Как только страшные войны эры Онин закончились, Асикага Ёсимаса (1435–1490) отвернулся от мира. Тем не менее он не отказался от самых изысканных удовольствий — совсем наоборот. Как ста годами раньше его предок Ёсимицу, он в 1474 г. удалился в восхитительную и мирную резиденцию; однако на сей раз она возвышалась не в северной, а в восточной части Киото, у подножья «Восточной горы», Хигасияма . Это был утонченный синтез лучших японских находок в сфере архитектуры и садоводства, новаторское сочетание настоящего и прошлого, региональных традиций и присущей столице аристократической культуры, которая сама была двойственной — придворной и рыцарской.
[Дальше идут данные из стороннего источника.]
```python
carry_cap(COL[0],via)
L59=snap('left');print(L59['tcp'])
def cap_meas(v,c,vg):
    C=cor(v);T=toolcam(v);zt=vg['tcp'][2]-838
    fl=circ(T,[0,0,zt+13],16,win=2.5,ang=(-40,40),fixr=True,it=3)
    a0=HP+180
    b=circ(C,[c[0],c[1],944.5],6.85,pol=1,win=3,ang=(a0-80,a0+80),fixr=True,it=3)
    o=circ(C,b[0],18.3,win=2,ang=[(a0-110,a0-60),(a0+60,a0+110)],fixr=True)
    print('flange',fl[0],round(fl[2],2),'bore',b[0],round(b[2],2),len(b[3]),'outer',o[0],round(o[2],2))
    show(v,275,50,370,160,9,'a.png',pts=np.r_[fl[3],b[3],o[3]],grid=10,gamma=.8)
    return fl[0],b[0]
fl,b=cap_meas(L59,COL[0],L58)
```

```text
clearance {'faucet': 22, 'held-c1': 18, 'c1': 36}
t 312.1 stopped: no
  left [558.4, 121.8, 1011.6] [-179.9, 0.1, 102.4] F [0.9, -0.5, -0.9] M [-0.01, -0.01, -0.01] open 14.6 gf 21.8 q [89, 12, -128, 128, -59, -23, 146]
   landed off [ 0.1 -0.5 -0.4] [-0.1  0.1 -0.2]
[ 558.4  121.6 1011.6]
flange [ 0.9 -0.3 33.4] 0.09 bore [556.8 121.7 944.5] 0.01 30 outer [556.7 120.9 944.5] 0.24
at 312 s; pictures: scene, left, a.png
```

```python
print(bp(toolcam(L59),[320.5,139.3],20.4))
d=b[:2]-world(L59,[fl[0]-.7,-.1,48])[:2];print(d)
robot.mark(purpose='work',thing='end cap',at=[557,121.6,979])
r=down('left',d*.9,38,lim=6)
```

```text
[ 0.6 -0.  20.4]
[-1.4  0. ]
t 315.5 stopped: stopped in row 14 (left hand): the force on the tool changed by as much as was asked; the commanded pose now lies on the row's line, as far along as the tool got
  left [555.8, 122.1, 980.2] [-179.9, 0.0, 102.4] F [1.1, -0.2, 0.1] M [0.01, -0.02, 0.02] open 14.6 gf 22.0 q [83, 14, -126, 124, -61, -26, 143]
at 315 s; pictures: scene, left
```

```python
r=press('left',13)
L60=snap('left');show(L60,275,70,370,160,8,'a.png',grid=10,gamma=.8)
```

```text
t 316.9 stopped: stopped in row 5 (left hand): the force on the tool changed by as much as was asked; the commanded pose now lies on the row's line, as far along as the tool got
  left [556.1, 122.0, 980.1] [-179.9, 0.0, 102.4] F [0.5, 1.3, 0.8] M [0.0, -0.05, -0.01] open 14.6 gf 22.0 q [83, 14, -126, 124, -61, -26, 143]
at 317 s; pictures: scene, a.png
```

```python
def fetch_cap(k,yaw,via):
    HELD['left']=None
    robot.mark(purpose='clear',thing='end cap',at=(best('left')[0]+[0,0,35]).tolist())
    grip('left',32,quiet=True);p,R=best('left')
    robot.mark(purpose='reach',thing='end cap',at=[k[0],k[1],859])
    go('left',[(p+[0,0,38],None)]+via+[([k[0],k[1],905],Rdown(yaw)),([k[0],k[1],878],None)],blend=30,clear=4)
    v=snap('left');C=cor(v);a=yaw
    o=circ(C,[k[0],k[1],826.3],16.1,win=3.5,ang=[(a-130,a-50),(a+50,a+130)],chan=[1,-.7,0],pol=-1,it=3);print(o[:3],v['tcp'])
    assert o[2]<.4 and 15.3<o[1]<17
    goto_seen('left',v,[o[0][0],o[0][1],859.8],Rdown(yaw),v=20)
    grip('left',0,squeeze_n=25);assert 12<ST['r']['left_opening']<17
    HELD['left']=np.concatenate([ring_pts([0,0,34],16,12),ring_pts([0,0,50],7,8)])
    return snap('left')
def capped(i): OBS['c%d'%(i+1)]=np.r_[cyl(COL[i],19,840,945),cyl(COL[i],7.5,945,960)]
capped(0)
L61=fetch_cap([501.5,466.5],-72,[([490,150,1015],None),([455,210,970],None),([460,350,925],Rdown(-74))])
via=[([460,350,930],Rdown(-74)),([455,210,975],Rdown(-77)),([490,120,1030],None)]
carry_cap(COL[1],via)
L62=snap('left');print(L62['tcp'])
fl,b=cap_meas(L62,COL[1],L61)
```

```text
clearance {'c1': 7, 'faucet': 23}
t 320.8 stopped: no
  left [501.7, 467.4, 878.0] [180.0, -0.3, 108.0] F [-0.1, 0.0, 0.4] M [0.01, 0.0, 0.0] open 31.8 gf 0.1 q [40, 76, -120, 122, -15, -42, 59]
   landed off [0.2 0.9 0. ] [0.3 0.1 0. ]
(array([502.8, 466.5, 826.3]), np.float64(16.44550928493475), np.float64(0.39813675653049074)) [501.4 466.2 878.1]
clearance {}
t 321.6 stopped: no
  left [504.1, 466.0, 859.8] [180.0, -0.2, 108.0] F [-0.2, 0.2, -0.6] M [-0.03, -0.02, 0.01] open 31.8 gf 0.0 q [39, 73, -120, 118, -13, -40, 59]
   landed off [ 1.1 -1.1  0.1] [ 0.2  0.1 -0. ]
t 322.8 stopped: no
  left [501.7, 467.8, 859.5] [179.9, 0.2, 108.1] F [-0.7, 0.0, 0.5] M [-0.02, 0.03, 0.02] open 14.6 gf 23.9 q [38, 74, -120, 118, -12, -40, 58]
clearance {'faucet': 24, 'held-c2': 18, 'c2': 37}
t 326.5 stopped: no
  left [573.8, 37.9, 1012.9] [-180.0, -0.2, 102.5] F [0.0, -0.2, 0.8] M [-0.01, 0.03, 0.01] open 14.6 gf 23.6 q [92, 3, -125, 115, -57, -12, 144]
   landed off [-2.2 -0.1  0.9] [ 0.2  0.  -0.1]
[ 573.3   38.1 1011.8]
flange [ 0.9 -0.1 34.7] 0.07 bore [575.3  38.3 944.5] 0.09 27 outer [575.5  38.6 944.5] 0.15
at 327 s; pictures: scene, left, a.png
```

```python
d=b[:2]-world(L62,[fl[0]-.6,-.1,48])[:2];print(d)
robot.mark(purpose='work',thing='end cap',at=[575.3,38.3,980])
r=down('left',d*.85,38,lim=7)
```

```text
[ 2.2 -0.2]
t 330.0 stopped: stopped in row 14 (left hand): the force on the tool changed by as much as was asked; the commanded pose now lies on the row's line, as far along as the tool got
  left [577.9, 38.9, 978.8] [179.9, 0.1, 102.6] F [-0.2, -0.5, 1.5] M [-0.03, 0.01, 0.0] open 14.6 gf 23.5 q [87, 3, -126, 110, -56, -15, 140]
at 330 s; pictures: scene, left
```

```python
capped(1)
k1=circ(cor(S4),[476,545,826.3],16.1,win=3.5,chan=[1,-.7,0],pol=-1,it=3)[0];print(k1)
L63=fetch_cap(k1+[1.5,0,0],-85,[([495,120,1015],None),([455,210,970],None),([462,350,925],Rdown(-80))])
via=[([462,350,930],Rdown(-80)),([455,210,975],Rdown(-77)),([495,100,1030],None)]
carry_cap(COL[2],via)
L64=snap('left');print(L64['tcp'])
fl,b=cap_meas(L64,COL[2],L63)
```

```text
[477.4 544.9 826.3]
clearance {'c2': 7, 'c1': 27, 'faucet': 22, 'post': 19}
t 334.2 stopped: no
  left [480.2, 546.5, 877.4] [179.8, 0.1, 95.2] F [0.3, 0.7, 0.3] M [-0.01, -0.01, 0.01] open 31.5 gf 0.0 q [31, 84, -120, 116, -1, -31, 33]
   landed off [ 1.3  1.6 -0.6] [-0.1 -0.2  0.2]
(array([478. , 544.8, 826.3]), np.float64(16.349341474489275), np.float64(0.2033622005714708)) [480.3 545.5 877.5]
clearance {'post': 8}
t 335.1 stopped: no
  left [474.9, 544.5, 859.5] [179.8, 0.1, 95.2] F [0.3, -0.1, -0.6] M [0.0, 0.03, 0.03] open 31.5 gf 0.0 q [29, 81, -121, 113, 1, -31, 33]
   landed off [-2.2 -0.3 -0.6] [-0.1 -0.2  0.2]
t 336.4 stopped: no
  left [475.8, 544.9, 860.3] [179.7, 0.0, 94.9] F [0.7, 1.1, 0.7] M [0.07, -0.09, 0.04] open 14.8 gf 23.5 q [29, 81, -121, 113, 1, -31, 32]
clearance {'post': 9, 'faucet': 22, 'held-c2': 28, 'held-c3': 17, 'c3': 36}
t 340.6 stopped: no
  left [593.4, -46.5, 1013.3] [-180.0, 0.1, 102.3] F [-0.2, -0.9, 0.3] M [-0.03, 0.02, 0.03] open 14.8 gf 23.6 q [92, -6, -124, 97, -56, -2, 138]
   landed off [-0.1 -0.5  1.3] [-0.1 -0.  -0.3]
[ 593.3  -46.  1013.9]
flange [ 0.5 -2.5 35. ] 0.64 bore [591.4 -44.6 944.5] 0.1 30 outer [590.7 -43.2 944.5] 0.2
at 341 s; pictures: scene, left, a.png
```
Асикага сознательно черпали из всех источников. Так же как их пэры и рядовые вассалы, они любили окружать себя «компаньонами» (добосю ), профессиональными художниками, часто очень низкого происхождения; этих «друзей» они могли спровадить в любой момент и обладали над ними полной властью, от признания которой крупные феодалы нелюбезно уклонялись. Как раз эти люди — часто адепты амидаистской школы «Мгновения», которые в основном принадлежали к бедноте, — и придумали вместе с сёгуном «библиотечный стиль» (сёиндзукури ).

И по сей день любое японское жилище, построенное по традиционному плану, соотносится с этим стилем. Таким образом, история японской архитектуры разделилась на периоды до и после Ёснмаса. До него дома аристократов строились для того, чтобы там устраивать приемы и молиться. После они стали рассчитаны на то, чтобы их обитатели могли работать среди книг, писать при свете из окна; дом придворного или монаха уступил место дому ученого, интеллектуала. И на смену показной роскоши в частных апартаментах пришел комфорт в сочетании со скромным изяществом. Объединяя свой столь разный опыт, практикуя «сообщество умов» (итими-досин ), отвечавшее духу времени, Ёсимаса и его бедные друзья, удалившись от схваток и страшных соотношений сил во внешнем мире, придумали интимный мир — функциональный, уютный, ученый и элегантный.